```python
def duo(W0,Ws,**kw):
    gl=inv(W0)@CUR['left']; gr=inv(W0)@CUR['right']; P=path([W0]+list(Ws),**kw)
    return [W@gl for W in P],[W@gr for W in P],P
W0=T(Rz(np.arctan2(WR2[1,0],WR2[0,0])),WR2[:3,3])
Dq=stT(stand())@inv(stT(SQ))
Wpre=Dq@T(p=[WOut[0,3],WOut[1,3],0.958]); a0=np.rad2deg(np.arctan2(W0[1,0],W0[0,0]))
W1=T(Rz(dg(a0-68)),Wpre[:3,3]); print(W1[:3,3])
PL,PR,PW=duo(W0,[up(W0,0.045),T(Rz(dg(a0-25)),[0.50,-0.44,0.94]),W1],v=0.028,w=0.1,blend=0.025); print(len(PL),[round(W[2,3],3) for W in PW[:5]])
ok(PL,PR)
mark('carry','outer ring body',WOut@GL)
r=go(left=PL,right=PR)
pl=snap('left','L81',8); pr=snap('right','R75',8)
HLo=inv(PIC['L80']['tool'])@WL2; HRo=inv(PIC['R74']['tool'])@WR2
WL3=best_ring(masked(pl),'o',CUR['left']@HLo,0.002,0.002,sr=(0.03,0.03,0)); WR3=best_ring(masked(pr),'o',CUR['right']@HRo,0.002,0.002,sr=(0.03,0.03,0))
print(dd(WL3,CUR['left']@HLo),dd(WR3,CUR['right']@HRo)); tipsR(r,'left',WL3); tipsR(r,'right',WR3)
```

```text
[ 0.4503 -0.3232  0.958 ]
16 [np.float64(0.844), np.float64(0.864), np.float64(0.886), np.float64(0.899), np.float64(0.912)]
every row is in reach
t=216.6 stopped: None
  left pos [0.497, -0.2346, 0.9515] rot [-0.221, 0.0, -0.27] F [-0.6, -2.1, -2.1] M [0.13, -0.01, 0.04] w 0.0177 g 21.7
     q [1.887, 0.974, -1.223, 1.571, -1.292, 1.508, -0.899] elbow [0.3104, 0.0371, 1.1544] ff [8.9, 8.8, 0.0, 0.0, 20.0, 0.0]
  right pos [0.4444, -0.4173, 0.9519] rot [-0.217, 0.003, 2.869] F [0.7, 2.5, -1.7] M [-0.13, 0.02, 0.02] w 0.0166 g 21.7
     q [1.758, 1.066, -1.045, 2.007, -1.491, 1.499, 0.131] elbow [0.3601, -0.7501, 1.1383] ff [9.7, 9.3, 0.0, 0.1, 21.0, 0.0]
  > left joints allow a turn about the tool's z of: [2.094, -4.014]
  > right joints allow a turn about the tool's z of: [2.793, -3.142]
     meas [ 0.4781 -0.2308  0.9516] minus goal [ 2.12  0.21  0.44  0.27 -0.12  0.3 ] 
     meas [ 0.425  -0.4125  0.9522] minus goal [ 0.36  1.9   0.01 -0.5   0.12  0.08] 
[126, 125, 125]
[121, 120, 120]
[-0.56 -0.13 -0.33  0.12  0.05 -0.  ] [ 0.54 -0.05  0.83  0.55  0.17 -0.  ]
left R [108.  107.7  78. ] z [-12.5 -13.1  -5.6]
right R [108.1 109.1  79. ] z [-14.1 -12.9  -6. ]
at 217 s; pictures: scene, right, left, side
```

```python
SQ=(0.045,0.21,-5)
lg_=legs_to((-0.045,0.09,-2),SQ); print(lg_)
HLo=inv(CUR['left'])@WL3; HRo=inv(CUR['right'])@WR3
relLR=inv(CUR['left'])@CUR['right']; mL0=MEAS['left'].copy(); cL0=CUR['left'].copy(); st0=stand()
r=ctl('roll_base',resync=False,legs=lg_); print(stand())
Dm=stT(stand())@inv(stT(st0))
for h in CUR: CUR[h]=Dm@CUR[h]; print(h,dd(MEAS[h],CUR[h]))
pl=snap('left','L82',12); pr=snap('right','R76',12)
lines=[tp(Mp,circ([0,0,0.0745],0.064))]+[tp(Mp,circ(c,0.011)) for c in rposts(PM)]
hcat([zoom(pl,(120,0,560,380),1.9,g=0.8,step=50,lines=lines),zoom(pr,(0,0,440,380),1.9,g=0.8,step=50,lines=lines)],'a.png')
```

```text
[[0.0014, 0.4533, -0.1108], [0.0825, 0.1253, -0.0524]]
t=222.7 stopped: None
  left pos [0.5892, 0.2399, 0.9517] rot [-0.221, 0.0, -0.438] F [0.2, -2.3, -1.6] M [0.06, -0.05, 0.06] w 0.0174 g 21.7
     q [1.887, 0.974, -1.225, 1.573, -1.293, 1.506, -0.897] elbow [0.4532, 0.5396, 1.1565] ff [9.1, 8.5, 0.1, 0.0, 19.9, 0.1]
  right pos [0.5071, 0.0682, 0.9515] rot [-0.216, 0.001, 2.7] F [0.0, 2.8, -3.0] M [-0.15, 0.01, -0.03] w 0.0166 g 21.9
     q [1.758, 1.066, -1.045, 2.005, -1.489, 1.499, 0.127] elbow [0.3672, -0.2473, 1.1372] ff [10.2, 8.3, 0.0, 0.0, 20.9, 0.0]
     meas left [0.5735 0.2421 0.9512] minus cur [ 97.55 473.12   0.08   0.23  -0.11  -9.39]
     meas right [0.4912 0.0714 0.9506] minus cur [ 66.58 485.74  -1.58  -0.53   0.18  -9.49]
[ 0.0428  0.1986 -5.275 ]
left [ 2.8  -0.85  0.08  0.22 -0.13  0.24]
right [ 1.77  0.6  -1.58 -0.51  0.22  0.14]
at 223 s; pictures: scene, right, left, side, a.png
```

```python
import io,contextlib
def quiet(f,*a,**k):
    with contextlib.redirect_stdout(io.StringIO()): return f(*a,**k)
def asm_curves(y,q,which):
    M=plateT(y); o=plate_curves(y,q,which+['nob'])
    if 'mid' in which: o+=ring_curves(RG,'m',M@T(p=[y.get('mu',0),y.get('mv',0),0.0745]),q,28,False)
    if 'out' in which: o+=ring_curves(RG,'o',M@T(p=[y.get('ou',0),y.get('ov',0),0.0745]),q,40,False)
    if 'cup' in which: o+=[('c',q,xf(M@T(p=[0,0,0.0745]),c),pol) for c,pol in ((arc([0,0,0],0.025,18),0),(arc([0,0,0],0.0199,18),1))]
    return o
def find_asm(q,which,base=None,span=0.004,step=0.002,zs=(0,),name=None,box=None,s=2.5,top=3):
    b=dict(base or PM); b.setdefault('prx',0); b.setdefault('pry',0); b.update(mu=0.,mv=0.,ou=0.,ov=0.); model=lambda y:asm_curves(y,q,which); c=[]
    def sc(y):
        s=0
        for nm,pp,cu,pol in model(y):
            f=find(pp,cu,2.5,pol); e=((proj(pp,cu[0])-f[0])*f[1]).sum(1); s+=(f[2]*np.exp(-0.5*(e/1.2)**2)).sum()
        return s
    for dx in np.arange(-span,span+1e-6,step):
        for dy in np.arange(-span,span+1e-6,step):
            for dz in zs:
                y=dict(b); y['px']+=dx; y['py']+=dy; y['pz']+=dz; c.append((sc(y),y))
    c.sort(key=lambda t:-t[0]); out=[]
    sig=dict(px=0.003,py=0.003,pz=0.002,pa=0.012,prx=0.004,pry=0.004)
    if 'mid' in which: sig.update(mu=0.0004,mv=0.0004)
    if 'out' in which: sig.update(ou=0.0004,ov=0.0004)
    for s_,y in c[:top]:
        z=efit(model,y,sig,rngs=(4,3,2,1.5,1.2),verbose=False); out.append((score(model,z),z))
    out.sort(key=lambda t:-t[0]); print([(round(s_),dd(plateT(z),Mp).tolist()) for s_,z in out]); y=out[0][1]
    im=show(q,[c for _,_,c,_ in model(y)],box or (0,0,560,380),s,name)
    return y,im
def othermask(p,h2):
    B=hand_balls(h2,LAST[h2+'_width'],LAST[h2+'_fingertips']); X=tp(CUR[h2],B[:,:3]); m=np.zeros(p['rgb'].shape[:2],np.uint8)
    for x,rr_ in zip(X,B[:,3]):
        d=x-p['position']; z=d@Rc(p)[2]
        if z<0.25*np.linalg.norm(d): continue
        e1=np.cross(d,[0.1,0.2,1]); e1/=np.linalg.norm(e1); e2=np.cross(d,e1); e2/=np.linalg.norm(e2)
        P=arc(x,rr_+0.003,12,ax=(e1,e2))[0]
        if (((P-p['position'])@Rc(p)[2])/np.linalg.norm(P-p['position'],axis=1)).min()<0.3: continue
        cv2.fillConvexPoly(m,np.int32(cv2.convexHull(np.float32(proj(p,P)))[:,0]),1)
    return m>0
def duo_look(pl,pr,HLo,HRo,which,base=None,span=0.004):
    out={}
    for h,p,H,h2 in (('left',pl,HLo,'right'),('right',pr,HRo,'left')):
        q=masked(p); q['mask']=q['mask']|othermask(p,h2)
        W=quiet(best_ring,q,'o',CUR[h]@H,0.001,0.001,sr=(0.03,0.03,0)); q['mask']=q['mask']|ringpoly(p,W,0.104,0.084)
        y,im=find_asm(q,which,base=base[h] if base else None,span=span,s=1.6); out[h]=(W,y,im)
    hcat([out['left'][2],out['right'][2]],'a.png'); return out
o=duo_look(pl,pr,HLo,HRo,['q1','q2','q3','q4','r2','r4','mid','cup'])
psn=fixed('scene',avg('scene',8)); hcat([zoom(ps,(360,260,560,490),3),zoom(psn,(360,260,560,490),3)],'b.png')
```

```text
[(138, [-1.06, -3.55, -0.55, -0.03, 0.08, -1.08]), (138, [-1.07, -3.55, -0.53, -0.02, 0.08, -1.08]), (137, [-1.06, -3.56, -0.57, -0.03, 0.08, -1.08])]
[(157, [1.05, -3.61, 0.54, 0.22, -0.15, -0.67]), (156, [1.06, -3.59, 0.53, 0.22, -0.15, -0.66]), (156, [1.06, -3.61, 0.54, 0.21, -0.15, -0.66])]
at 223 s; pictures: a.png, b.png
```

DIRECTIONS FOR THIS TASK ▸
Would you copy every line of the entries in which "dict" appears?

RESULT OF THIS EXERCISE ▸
    b=dict(base or PM); b.setdefault('prx',0); b.setdefault('pry',0); b.update(mu=0.,mv=0.,ou=0.,ov=0.); model=lambda y:asm_curves(y,q,which); c=[]
                y=dict(b); y['px']+=dx; y['py']+=dy; y['pz']+=dz; c.append((sc(y),y))
    sig=dict(px=0.003,py=0.003,pz=0.002,pa=0.012,prx=0.004,pry=0.004)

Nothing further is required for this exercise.